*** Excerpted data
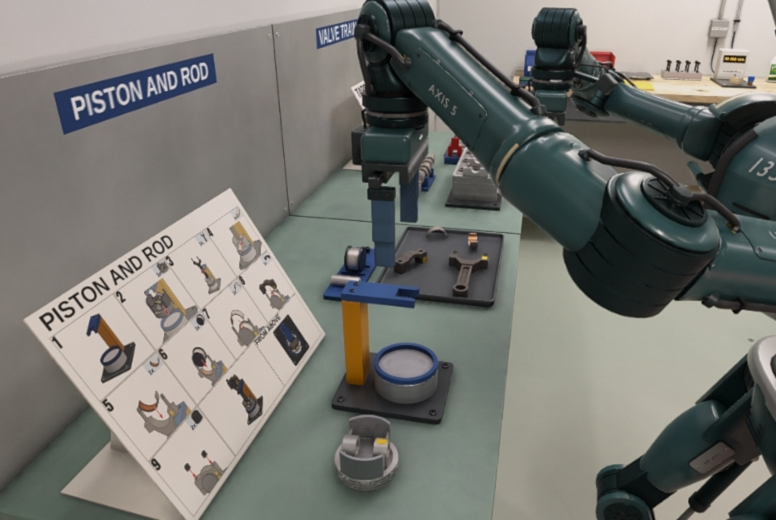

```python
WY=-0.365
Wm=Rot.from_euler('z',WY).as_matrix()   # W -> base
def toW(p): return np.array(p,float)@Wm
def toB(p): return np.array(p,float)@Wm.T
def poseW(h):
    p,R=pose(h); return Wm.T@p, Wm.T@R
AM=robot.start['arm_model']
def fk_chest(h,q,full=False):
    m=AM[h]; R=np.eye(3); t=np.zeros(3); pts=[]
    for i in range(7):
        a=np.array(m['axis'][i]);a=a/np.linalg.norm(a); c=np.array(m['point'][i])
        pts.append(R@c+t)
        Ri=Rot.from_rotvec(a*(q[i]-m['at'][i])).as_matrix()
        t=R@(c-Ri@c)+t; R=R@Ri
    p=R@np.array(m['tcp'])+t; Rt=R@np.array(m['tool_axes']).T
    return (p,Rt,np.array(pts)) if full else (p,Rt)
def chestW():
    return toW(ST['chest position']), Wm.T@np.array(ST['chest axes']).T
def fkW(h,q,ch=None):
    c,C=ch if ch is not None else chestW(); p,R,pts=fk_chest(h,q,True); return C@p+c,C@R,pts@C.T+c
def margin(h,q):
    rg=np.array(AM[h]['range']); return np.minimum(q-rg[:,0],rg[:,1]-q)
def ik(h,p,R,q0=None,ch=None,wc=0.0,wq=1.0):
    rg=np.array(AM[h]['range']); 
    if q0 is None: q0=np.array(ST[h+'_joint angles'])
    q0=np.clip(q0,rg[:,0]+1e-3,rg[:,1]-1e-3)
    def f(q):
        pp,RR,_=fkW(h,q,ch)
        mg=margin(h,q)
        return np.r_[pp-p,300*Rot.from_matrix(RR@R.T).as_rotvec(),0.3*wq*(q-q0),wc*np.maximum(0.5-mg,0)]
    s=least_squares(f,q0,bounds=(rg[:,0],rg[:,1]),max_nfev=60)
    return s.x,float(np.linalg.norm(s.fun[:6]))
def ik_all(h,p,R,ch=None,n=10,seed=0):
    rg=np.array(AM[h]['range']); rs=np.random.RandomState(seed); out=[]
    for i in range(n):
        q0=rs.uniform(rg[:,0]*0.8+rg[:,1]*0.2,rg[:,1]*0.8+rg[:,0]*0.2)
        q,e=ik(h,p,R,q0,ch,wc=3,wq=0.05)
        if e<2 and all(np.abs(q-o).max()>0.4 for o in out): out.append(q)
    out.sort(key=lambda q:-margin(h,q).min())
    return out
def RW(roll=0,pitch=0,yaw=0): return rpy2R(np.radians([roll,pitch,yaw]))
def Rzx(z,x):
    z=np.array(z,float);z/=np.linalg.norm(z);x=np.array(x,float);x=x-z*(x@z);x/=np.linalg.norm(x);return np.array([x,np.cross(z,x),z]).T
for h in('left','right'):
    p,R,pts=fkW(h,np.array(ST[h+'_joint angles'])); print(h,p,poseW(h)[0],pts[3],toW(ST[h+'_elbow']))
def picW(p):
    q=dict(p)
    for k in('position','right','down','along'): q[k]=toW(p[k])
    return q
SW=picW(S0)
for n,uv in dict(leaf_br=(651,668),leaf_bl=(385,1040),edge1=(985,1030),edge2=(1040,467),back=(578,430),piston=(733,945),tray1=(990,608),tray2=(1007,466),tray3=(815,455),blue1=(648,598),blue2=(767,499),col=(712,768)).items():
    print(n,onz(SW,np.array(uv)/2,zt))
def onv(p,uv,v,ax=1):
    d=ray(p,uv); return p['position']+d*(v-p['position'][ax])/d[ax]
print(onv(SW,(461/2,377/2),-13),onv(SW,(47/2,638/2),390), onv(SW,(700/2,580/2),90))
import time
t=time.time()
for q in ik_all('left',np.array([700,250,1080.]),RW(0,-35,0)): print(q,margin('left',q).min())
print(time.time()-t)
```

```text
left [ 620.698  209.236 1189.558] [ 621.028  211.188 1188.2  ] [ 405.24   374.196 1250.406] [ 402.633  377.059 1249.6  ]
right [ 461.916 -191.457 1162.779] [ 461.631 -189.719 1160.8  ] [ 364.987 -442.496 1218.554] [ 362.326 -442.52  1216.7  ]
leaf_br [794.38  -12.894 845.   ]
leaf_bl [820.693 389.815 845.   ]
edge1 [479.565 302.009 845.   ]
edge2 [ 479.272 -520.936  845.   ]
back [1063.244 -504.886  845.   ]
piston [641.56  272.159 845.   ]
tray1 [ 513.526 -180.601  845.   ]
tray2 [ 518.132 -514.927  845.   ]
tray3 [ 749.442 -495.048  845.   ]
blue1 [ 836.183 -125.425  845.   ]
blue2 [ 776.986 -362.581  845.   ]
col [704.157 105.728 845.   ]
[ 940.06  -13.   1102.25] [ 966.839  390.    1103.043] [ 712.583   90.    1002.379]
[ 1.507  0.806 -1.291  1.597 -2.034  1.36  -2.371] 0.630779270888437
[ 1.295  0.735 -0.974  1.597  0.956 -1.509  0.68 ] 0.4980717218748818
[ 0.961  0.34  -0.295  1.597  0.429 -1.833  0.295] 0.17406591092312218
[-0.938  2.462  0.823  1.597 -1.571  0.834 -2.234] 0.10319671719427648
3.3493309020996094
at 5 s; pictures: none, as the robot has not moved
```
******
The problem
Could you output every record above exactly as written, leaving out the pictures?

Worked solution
```python
WY=-0.365
Wm=Rot.from_euler('z',WY).as_matrix()   # W -> base
def toW(p): return np.array(p,float)@Wm
def toB(p): return np.array(p,float)@Wm.T
def poseW(h):
    p,R=pose(h); return Wm.T@p, Wm.T@R
AM=robot.start['arm_model']
def fk_chest(h,q,full=False):
    m=AM[h]; R=np.eye(3); t=np.zeros(3); pts=[]
    for i in range(7):
        a=np.array(m['axis'][i]);a=a/np.linalg.norm(a); c=np.array(m['point'][i])
        pts.append(R@c+t)
        Ri=Rot.from_rotvec(a*(q[i]-m['at'][i])).as_matrix()
        t=R@(c-Ri@c)+t; R=R@Ri
    p=R@np.array(m['tcp'])+t; Rt=R@np.array(m['tool_axes']).T
    return (p,Rt,np.array(pts)) if full else (p,Rt)
def chestW():
    return toW(ST['chest position']), Wm.T@np.array(ST['chest axes']).T
def fkW(h,q,ch=None):
    c,C=ch if ch is not None else chestW(); p,R,pts=fk_chest(h,q,True); return C@p+c,C@R,pts@C.T+c
def margin(h,q):
    rg=np.array(AM[h]['range']); return np.minimum(q-rg[:,0],rg[:,1]-q)
def ik(h,p,R,q0=None,ch=None,wc=0.0,wq=1.0):
    rg=np.array(AM[h]['range']); 
    if q0 is None: q0=np.array(ST[h+'_joint angles'])
    q0=np.clip(q0,rg[:,0]+1e-3,rg[:,1]-1e-3)
    def f(q):
        pp,RR,_=fkW(h,q,ch)
        mg=margin(h,q)
        return np.r_[pp-p,300*Rot.from_matrix(RR@R.T).as_rotvec(),0.3*wq*(q-q0),wc*np.maximum(0.5-mg,0)]
    s=least_squares(f,q0,bounds=(rg[:,0],rg[:,1]),max_nfev=60)
    return s.x,float(np.linalg.norm(s.fun[:6]))
def ik_all(h,p,R,ch=None,n=10,seed=0):
    rg=np.array(AM[h]['range']); rs=np.random.RandomState(seed); out=[]
    for i in range(n):
        q0=rs.uniform(rg[:,0]*0.8+rg[:,1]*0.2,rg[:,1]*0.8+rg[:,0]*0.2)
        q,e=ik(h,p,R,q0,ch,wc=3,wq=0.05)
        if e<2 and all(np.abs(q-o).max()>0.4 for o in out): out.append(q)
    out.sort(key=lambda q:-margin(h,q).min())
    return out
def RW(roll=0,pitch=0,yaw=0): return rpy2R(np.radians([roll,pitch,yaw]))
def Rzx(z,x):
    z=np.array(z,float);z/=np.linalg.norm(z);x=np.array(x,float);x=x-z*(x@z);x/=np.linalg.norm(x);return np.array([x,np.cross(z,x),z]).T
for h in('left','right'):
    p,R,pts=fkW(h,np.array(ST[h+'_joint angles'])); print(h,p,poseW(h)[0],pts[3],toW(ST[h+'_elbow']))
def picW(p):
    q=dict(p)
    for k in('position','right','down','along'): q[k]=toW(p[k])
    return q
SW=picW(S0)
for n,uv in dict(leaf_br=(651,668),leaf_bl=(385,1040),edge1=(985,1030),edge2=(1040,467),back=(578,430),piston=(733,945),tray1=(990,608),tray2=(1007,466),tray3=(815,455),blue1=(648,598),blue2=(767,499),col=(712,768)).items():
    print(n,onz(SW,np.array(uv)/2,zt))
def onv(p,uv,v,ax=1):
    d=ray(p,uv); return p['position']+d*(v-p['position'][ax])/d[ax]
print(onv(SW,(461/2,377/2),-13),onv(SW,(47/2,638/2),390), onv(SW,(700/2,580/2),90))
import time
t=time.time()
for q in ik_all('left',np.array([700,250,1080.]),RW(0,-35,0)): print(q,margin('left',q).min())
print(time.time()-t)
```

```text
left [ 620.698  209.236 1189.558] [ 621.028  211.188 1188.2  ] [ 405.24   374.196 1250.406] [ 402.633  377.059 1249.6  ]
right [ 461.916 -191.457 1162.779] [ 461.631 -189.719 1160.8  ] [ 364.987 -442.496 1218.554] [ 362.326 -442.52  1216.7  ]
leaf_br [794.38  -12.894 845.   ]
leaf_bl [820.693 389.815 845.   ]
edge1 [479.565 302.009 845.   ]
edge2 [ 479.272 -520.936  845.   ]
back [1063.244 -504.886  845.   ]
piston [641.56  272.159 845.   ]
tray1 [ 513.526 -180.601  845.   ]
tray2 [ 518.132 -514.927  845.   ]
tray3 [ 749.442 -495.048  845.   ]
blue1 [ 836.183 -125.425  845.   ]
blue2 [ 776.986 -362.581  845.   ]
col [704.157 105.728 845.   ]
[ 940.06  -13.   1102.25] [ 966.839  390.    1103.043] [ 712.583   90.    1002.379]
[ 1.507  0.806 -1.291  1.597 -2.034  1.36  -2.371] 0.630779270888437
[ 1.295  0.735 -0.974  1.597  0.956 -1.509  0.68 ] 0.4980717218748818
[ 0.961  0.34  -0.295  1.597  0.429 -1.833  0.295] 0.17406591092312218
[-0.938  2.462  0.823  1.597 -1.571  0.834 -2.234] 0.10319671719427648
3.3493309020996094
at 5 s; pictures: none, as the robot has not moved
```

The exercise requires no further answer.